Yes I dug out my laptop and was able to figure out how to personalize our signature with a picture of TTT "Teenie-Tiny-Tina" towing "The Dew Drop Inn"

Michael
 
Michael and Susan, I see you waltzing across Texas. I hope you are finding some great places. Keep us posted on your experiences and good places to stay.
 
Dewey and crew are currently camped on the Rio Grand in Big Bend NP, no cel service and very poor wifi so won't be posting for a while, will update thread on return to civilization.

P.S. It's beautiful here!

Michael
 
Hey, Michael and Susan, You haven't checked in for a while. I see you over on the coast there. Hope you are having a good time. You've got a lot of posting to catch up on. Have fun.
 
Hi Pat

Yes we made it to the coast of California, our 1st stop was San Clemente SP right on the Ocean, beautiful views from our cliff side campsite. We took interstate 8 from Tucson across many high passes in 85 degree weather, Tina our Mini pulled strong with no problems, now we refer to her as Mighty Tina! San Diego has some of the best craft brewers in the country, Stone, Green Flash, Ballast Point, Alesmith... We visited them all, got the tour and sampled their wares at their tap rooms, great fun for hop heads like Susan and me.

Next stop was San Mateo campground part of San Onofre SP, not on the ocean but they have a nice trail to it. While we were there a weather event somewhere brought in some pretty big swells, that's right SURFS UP! We watched the surfers for hours in sunny 70 degree weather.

We made it through the LA interstate system to Pacific Coast Highway on our way to Sycamore Canyon Campground in Ventura County just north of Malibu. When we got there we saw that the camping fees were $45 a night, ouch! We camped there 20 years ago and I swear we paid just 8 bucks. It's a nice place but not that nice. We decided to continue on to MacGrath Beach SP in Oxnard but when we got there it was closed. We went north to Santa Barbara County and got a nice sight at Carpenteria SP right on the ocean with views of the Channel Islands. We're going to stay the week ( fees are $33 a night) and the cel service is good so I will try to post more and maybe fill in the gaps of Dewey's maiden tour.

PS Did I mention that our site is within view of Island Brewery and tap room, we'll be there in the evenings kickiin back, sippin a few pints, watchin the sun go down...

Michael
 
I am planning on making that coastal trip in the very near future so please keep us posted on any must see stuff as well as good camping spots.
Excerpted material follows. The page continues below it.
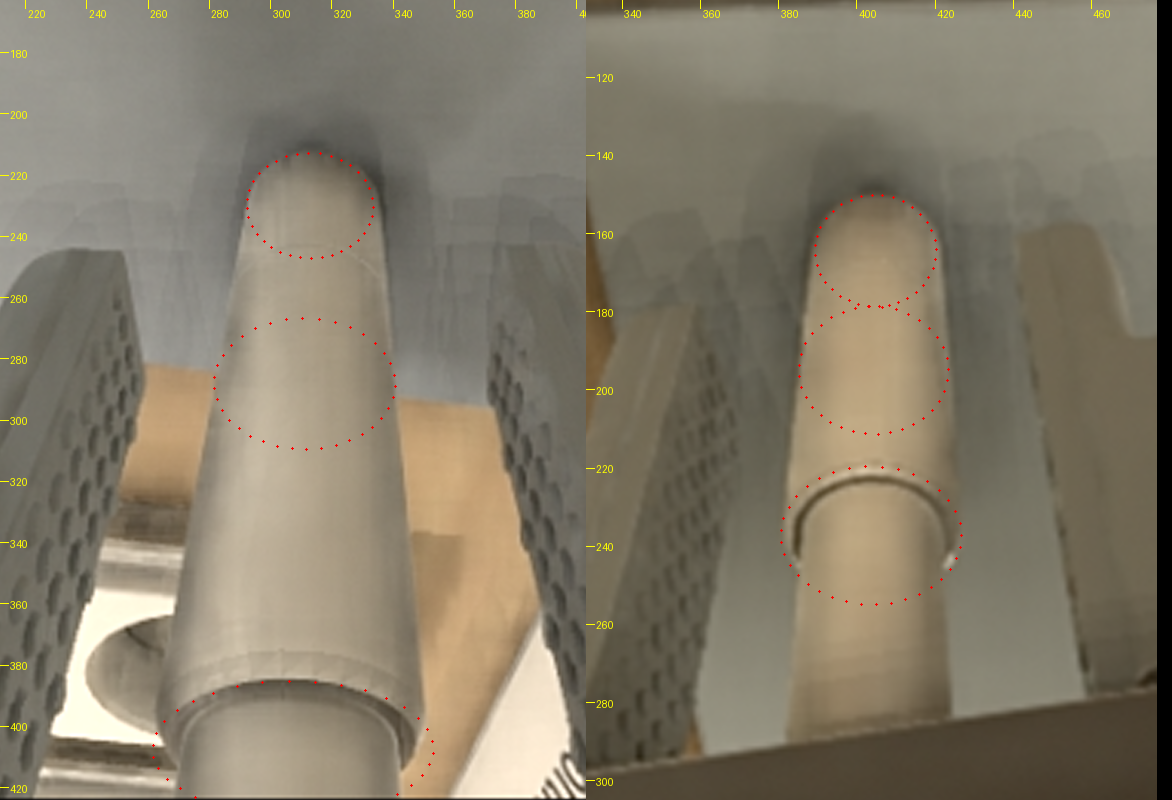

Thanks a lot.
 
It sounds like you are having a great first adventure. I'm looking forward to hearing more. Keep up the fun. Yikes, sounds like they have some expensive campgrounds.
 
We figure on averaging out the camping fees, SoCal is pricey but we paid $7 at Big Bend NP and only $4 at Guadalupe NP with our senior discount. Being self contained helps lower costs cuz you don't have to take the full service sites. Our 120 watt folding solar panel by GoPower keeps our battery charged when the sun shines which has been the case here in the SW, we haven"t had a drop of rain since we left New Orleans! Getting a propane fill can be near impossible in some locals so we broke down and now carry a 20lb Blue Rhino as well the 10lb that came with the trailer.

The camping in Texas was great, in the past we've driven across Texas on the 10 and not seen anything of interest between El Paso and San Antonio. On this trip we had the time so we saw a lot of west Texas up close. If you're gonna spend time in Texas get the park pass for $70, it pays for itself quick because on top of the camping fees Texas Parks charges an entrance fee for each person each day, it also includes 4 coupons for half off a nights stay.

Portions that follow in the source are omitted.